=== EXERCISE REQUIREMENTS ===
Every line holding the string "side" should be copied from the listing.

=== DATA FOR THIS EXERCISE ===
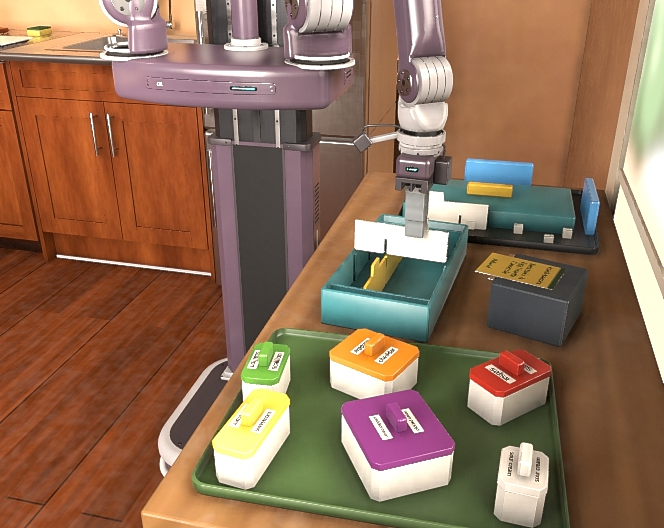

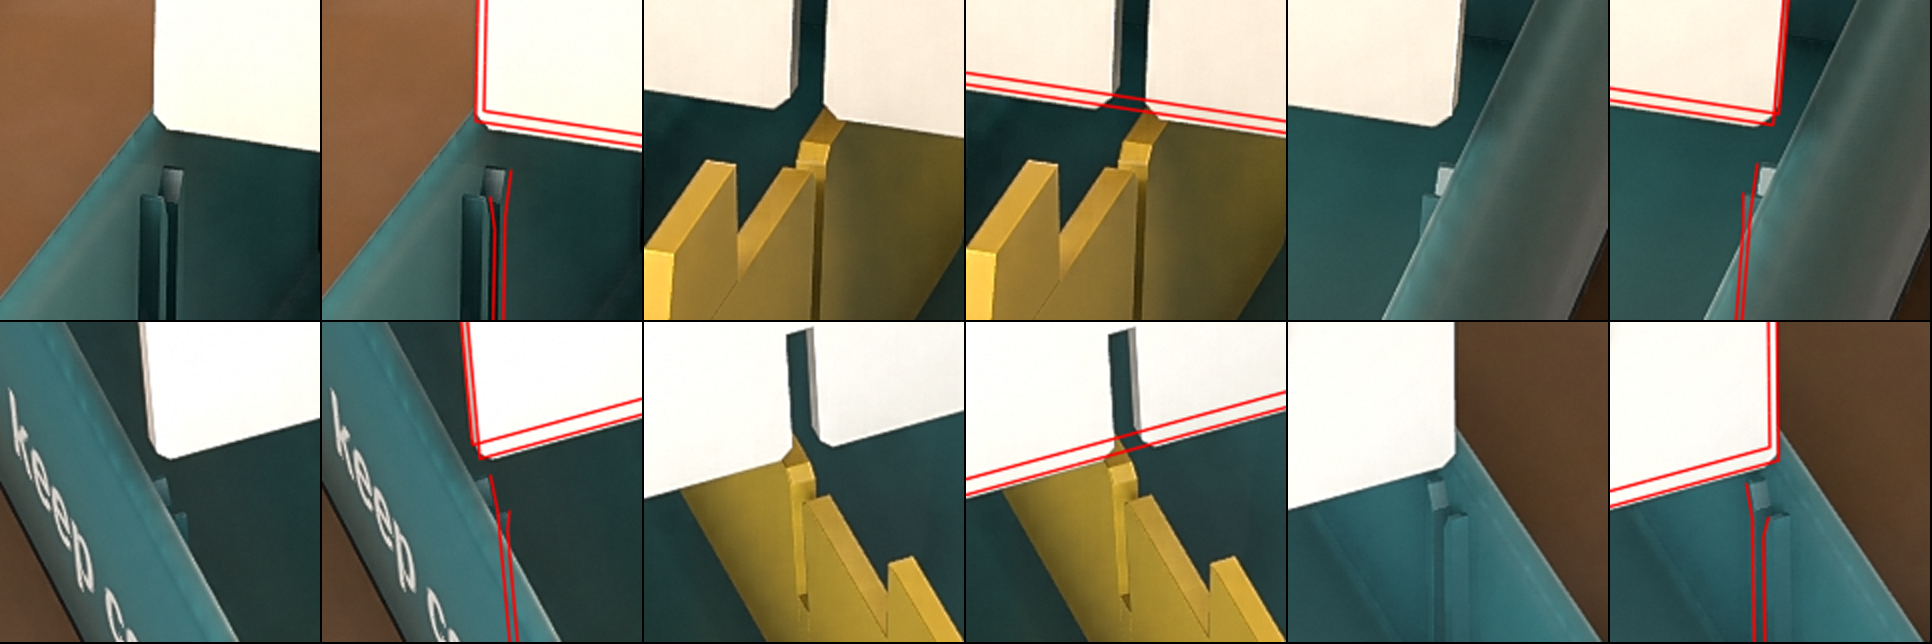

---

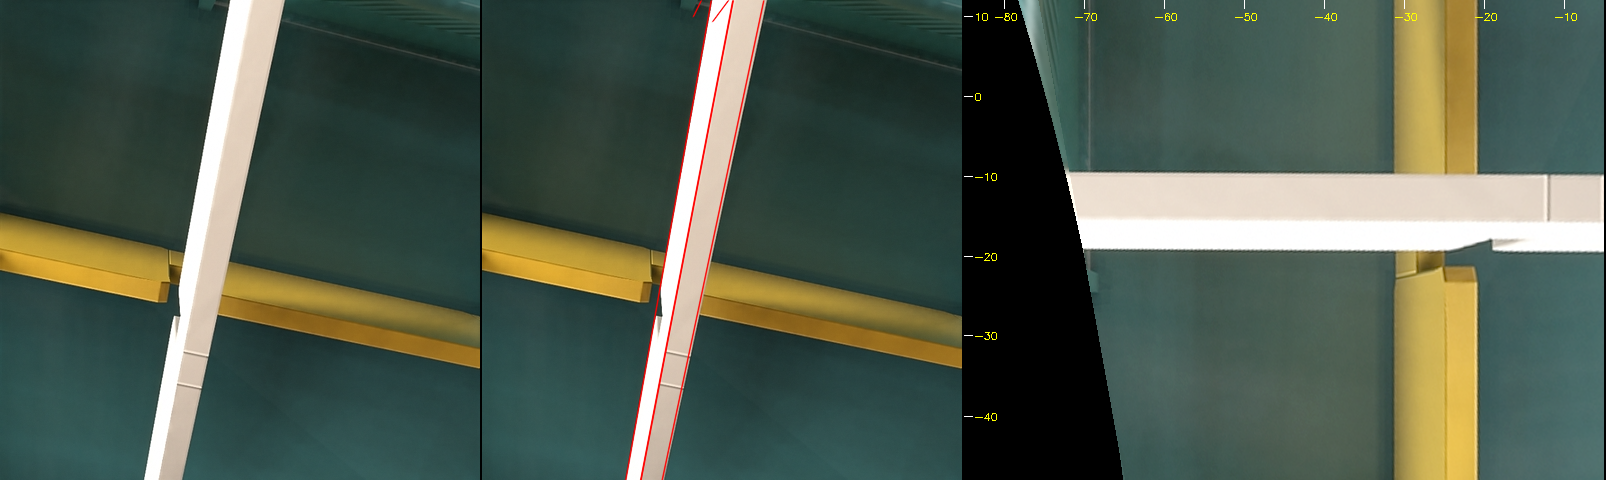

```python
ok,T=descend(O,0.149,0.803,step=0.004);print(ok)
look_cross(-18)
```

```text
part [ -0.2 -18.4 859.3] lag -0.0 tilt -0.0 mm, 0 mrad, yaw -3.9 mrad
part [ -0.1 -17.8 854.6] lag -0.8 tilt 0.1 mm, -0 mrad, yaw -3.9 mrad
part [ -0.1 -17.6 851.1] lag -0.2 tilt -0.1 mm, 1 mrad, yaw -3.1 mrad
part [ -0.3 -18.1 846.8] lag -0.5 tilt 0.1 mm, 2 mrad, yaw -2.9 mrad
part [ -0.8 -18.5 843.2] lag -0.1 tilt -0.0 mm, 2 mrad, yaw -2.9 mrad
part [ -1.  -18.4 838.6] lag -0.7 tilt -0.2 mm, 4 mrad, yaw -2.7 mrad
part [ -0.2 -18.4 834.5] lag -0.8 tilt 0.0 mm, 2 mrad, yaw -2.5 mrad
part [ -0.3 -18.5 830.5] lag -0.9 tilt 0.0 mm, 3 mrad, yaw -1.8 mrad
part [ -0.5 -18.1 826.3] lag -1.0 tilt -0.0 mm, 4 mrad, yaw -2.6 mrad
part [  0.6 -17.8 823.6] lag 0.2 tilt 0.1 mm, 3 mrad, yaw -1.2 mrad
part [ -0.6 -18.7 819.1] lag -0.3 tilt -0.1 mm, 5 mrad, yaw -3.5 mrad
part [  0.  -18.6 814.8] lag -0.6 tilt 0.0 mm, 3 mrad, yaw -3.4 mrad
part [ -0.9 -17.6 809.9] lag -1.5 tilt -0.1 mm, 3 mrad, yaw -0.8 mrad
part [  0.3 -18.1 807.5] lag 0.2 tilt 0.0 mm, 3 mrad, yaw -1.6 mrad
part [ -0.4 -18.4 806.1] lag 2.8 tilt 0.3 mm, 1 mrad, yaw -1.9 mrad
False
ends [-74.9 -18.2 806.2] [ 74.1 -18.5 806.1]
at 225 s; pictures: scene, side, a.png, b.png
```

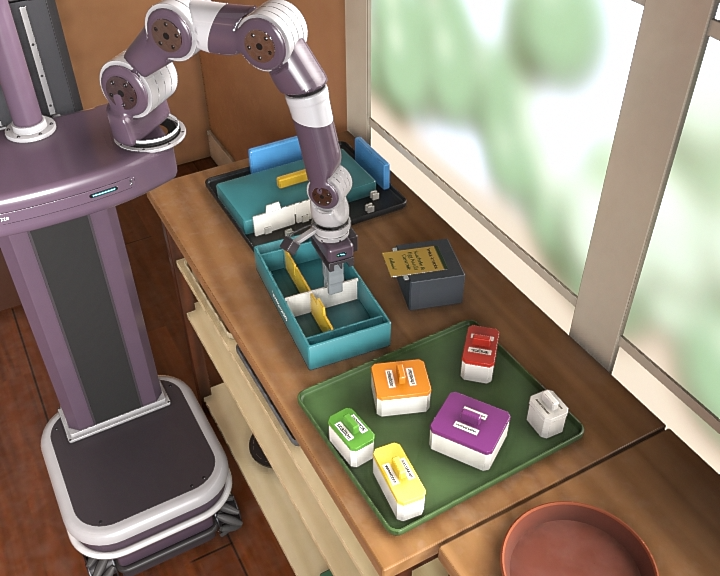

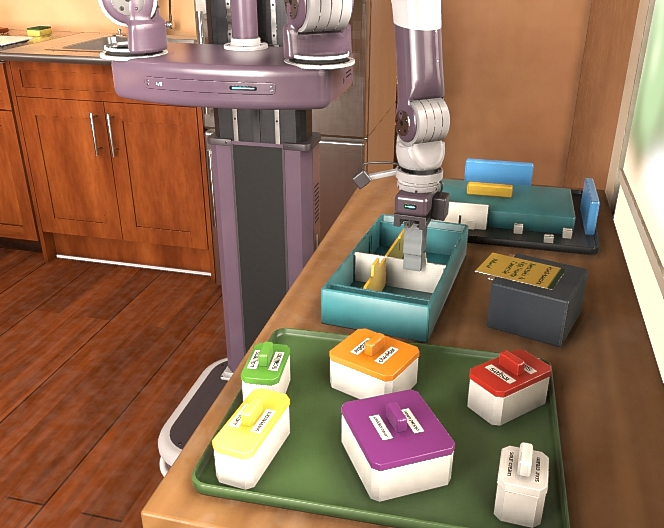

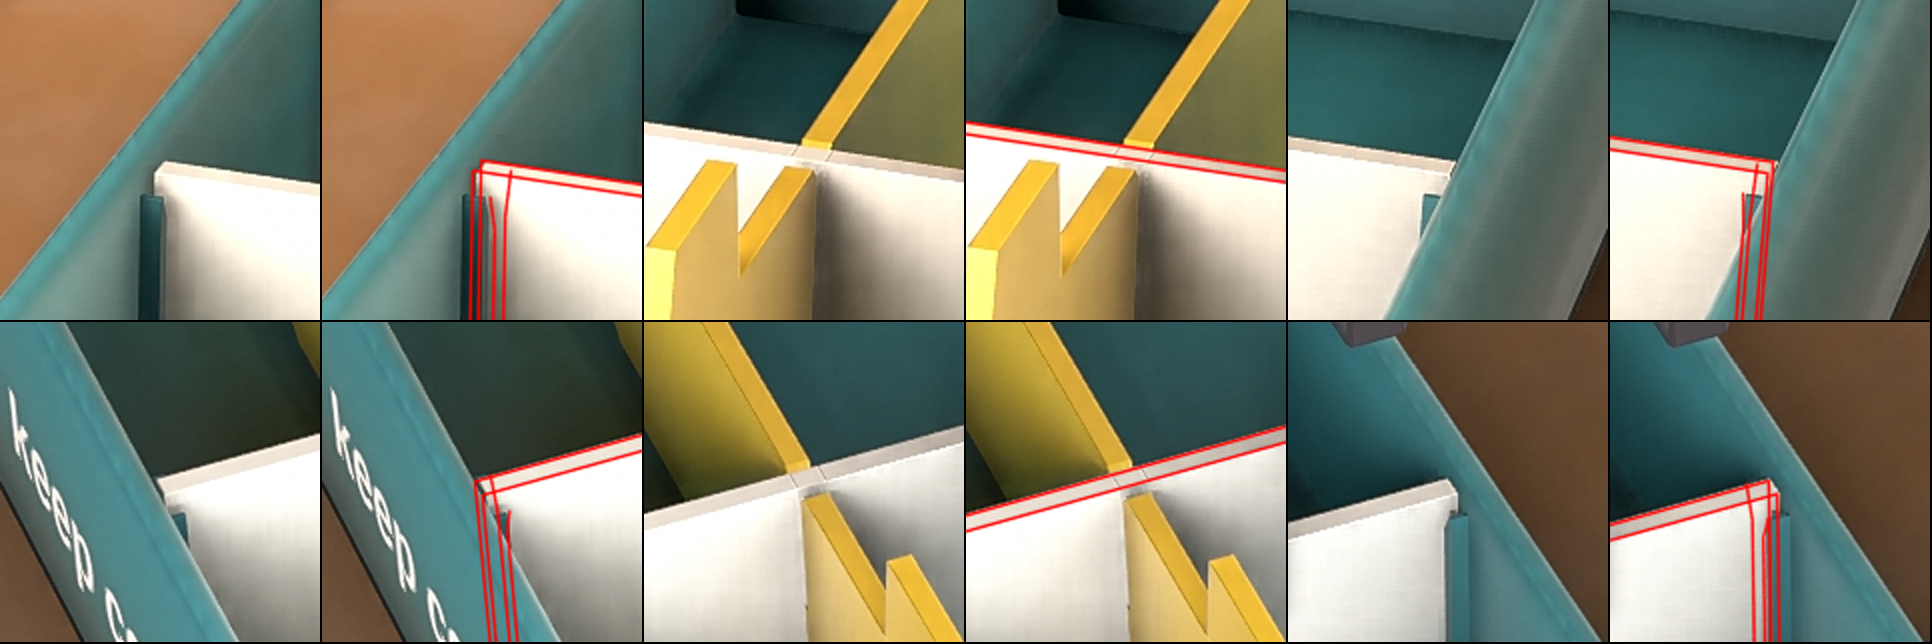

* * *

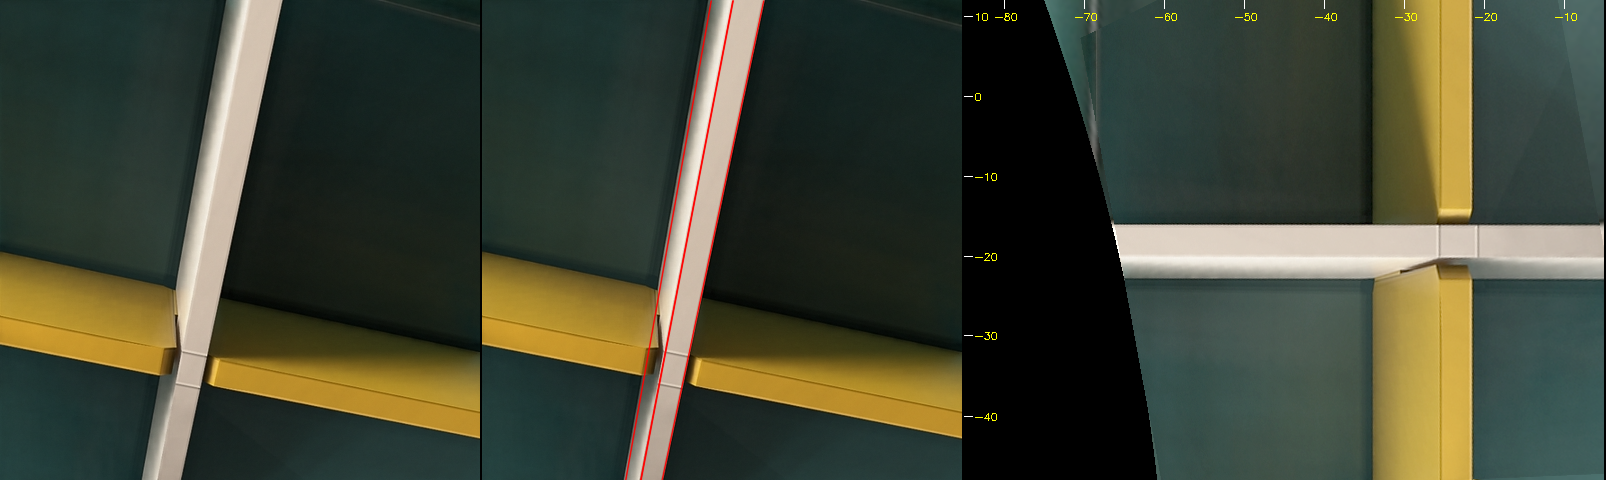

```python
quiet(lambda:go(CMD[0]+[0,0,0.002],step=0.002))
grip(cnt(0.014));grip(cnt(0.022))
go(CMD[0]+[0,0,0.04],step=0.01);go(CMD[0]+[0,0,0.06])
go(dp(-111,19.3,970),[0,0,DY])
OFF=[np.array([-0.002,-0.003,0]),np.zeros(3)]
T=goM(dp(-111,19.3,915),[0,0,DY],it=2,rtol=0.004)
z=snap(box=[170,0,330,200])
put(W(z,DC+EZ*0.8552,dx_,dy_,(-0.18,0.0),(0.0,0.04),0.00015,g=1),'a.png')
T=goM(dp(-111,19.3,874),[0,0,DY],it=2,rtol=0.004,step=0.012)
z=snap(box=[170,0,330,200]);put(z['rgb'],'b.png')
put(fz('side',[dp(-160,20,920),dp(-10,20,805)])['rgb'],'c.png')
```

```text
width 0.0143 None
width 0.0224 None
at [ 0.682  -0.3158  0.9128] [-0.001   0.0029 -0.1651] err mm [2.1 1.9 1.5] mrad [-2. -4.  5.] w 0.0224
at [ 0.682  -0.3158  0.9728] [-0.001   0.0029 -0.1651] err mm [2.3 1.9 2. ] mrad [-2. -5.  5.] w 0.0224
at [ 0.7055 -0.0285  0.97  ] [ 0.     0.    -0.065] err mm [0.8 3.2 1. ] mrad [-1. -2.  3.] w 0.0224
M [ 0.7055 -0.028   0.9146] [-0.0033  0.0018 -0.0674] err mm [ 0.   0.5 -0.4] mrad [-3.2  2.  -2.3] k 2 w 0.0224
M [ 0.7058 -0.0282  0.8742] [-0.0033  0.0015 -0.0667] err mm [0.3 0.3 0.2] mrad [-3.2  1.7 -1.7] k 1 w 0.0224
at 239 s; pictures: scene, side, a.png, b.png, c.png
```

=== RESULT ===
at 225 s; pictures: scene, side, a.png, b.png
put(fz('side',[dp(-160,20,920),dp(-10,20,805)])['rgb'],'c.png')
at 239 s; pictures: scene, side, a.png, b.png, c.png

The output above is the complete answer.